Two reports today from a couple of major national newspapers examine the nation’s housing market in light of two huge trends that helped shape the economy for the past several years.

The Washington Post takes this look at the drying-up wealth effect. Homeowners were quick to refinance, refinance, and refinance again while home values were appreciating rapidly in order to take advantage of “free cash.” Now, with values just creeping up, stagnating or falling, the wealth effect is nowhere near the levels it reached in recent years.

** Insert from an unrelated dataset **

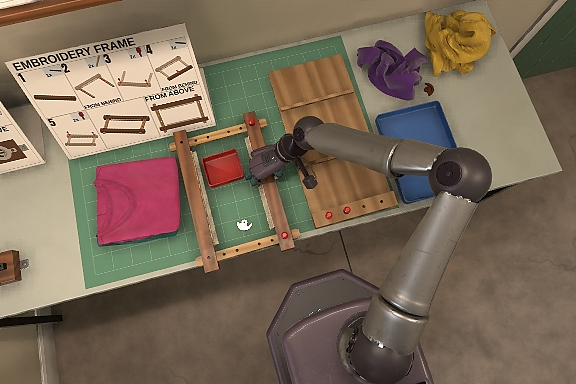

In a story called “An ATM That’s Out of Money,” the Post profiles a Capitol Hill family that used refinanced mortgages over the course of 10 years to fix up the house, purchase a vehicle, buy and fix up three other properties and pay off credit cards. Now they say they’ve got to rein in their spending, because the “free money” is drying up.

And that family is not alone:

[P]eople are reining in their spending, raising concern that their collective decisions could nudge a sluggish U.S. economy into recession.

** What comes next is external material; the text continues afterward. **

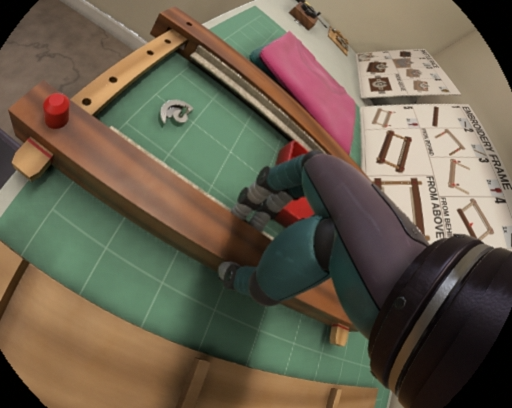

Already, a small slowdown in the growth of consumer spending and a big plunge in home construction helped cool U.S. economic growth to a weak 1.3 percent annual rate in the first three months of this year. The nation’s retail sales fell in April, and many retailers are reporting disappointing sales so far this month.

Economists are dividing into two camps: the highly pessimistic and the slightly pessimistic.

And The Wall Street Journal featured on its front page today a story (free access) of fallout from the subprime loan crisis. Many borrowers who were previously unable to take out home mortgages were given the opportunity to so and are now losing their homes to foreclosure at an elevated rate.

In Detroit:

Over the past several years, seven of the 26 households on the 5100 block have taken out subprime loans, typically aimed at folks with poor or patchy credit.

Some used the money to buy their houses. But most already owned their homes and used the proceeds to pay off credit cards, do renovations and maintain an appearance of middle-class fortitude amid a declining local economy. Three now face eviction because they couldn’t meet rising monthly payments. Two more are showing signs of distress. …

The borrowers’ difficulties raise questions about how the extension of easy credit to large swaths of the U.S. population will ultimately affect people and the broader economy — questions that have gained in urgency as a sharp rise in defaults has policy makers wondering what, if anything, they can or should do.